Updated

Ilana Benhuri remembers her first thought as the small plane crashed through her apartment window: "I was dead."

She had been baking an apple pie for her 12-year-old daughter's school, and doing some paperwork at a desk in her four-bedroom apartment. She never saw the plane carrying New York Yankees pitcher Cory Lidle but felt it hit.

"The explosion threw me up in the air," Benhuri, 50, said Friday as she left Weill Cornell-New York Hospital Medical Center after a month of being treated for severe burns. "I was screaming. I could not stop screaming. I did not know what it was."

Lidle and flight instructor Tyler Stanger were killed when the plane slammed nose-first into Benhuri's 30th floor apartment on Manhattan's Upper East Side on Oct. 11.

The two had been flying north up the East River and were trying to turn back, officials said.

Benhuri's housekeeper, Eveline Reategue, saw the small plane coming and rushed into the room to warn Benhuri, but there wasn't time. As the women tried to run, the plane crashed through the apartment wall, setting off a fireball.

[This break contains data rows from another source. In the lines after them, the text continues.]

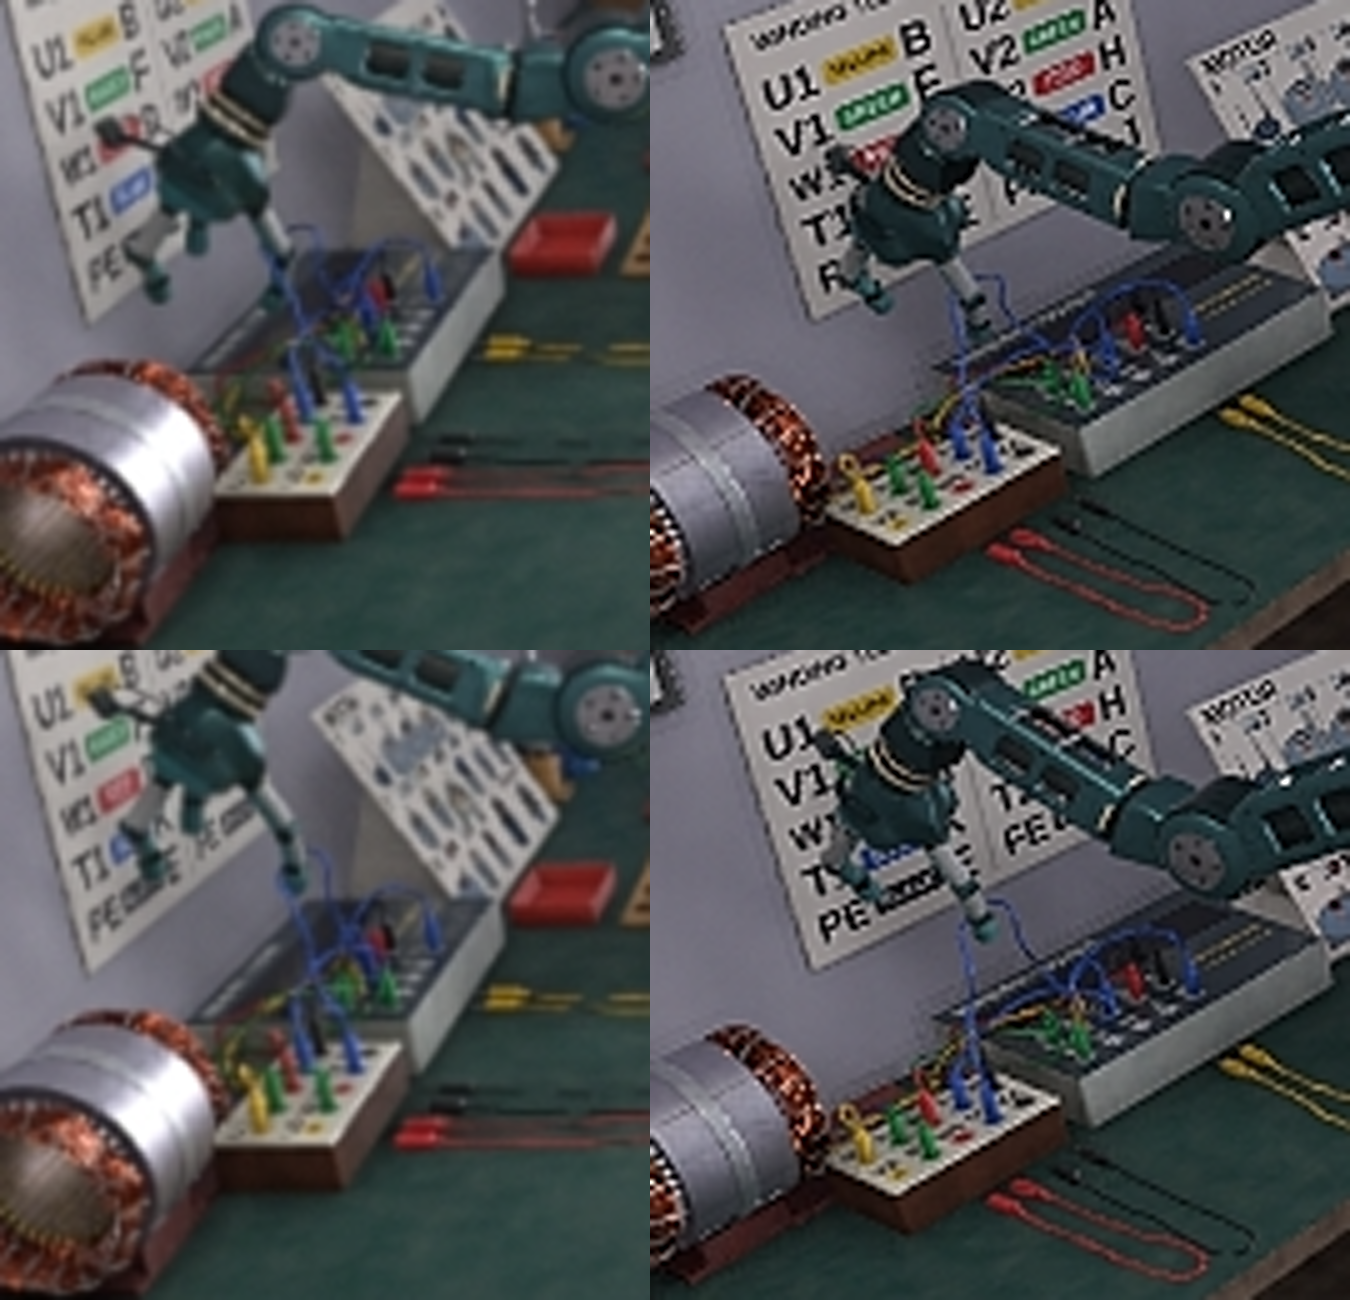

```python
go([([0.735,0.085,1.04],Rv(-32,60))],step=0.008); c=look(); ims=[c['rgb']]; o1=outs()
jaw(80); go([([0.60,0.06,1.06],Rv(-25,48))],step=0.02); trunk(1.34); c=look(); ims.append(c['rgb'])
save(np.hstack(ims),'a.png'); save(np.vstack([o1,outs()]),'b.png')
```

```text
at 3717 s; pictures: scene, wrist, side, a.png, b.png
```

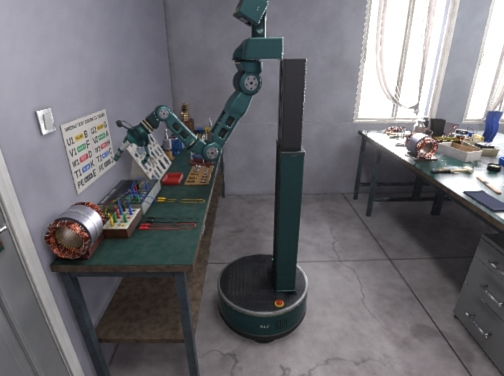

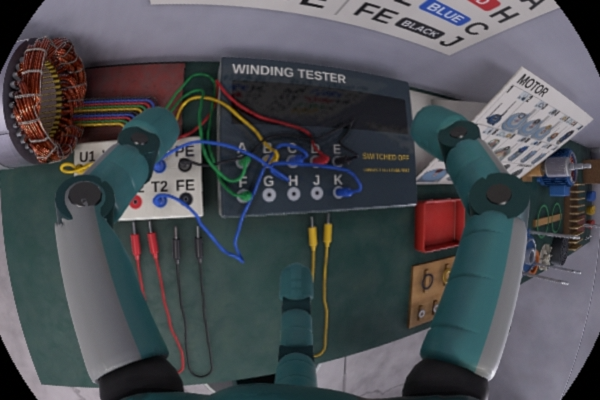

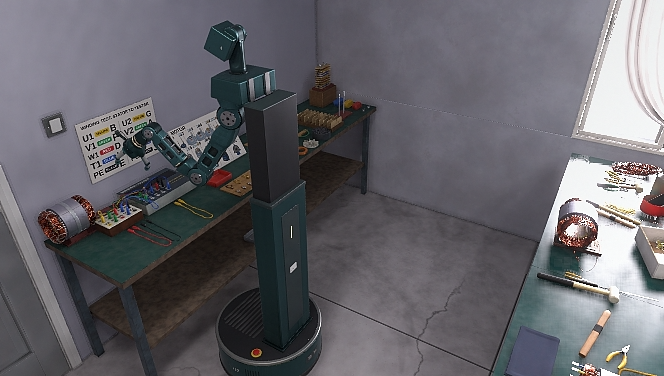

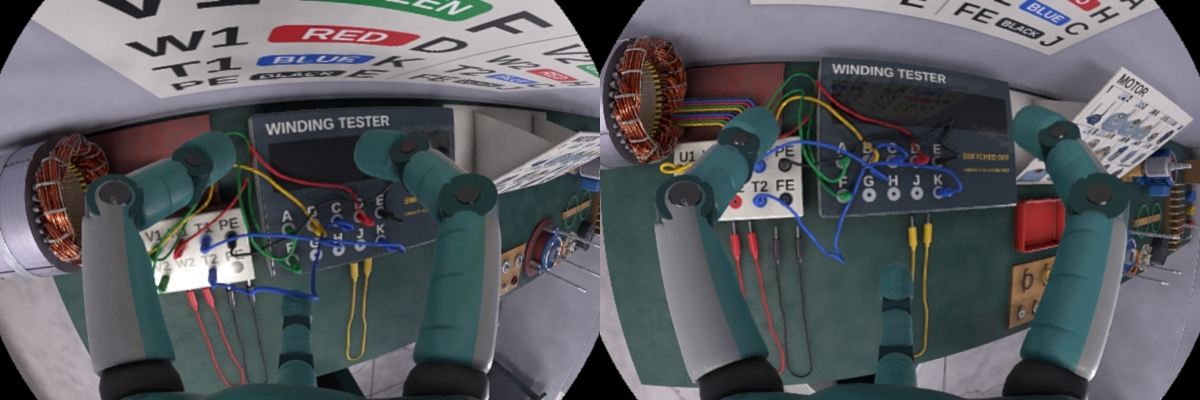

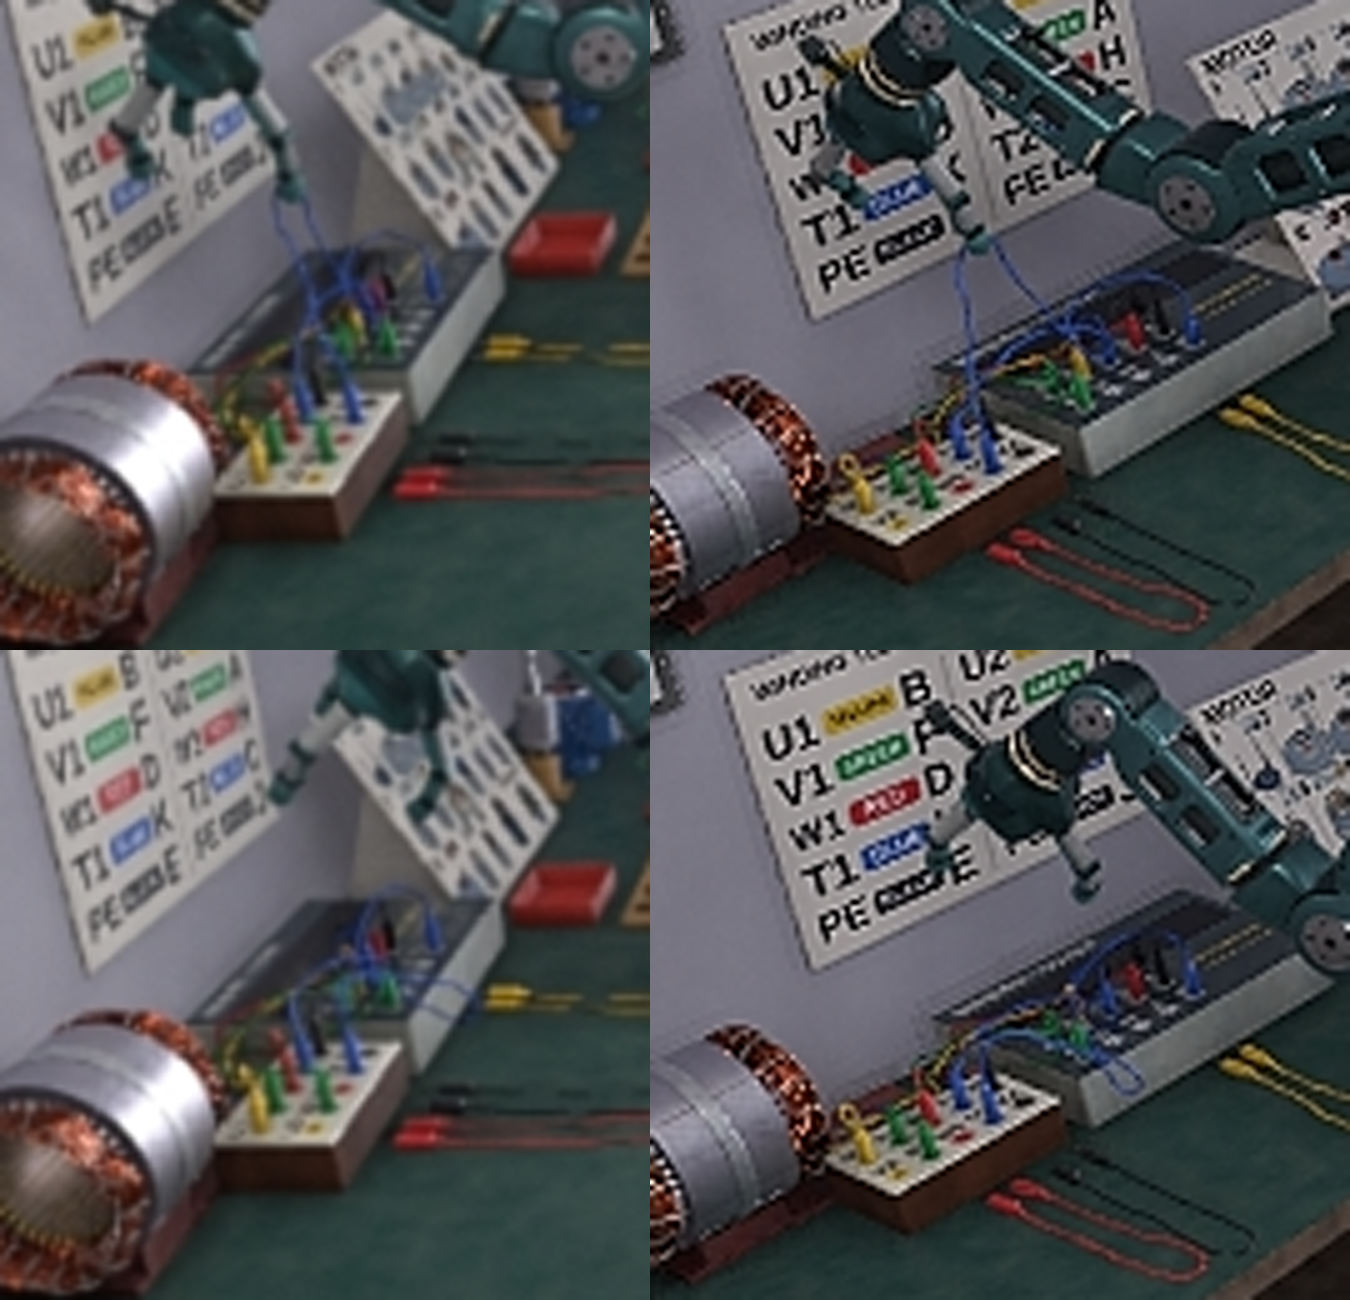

Benhuri suffered burns below her waist, but she and Reategue made it down the building's stairs to safety. During her month in the hospital, Benhuri underwent surgery and multiple skin grafts.

"She's still in pain," said her attorney, Bob Sullivan, who added that a lawsuit was likely against Lidle's estate.

Authorities have not said which man was at the controls of the Cirrus SR20. Federal investigators with the National Transportation Safety Board have said the inability of the plane's pilot to turn sharply in a light wind was responsible for the crash.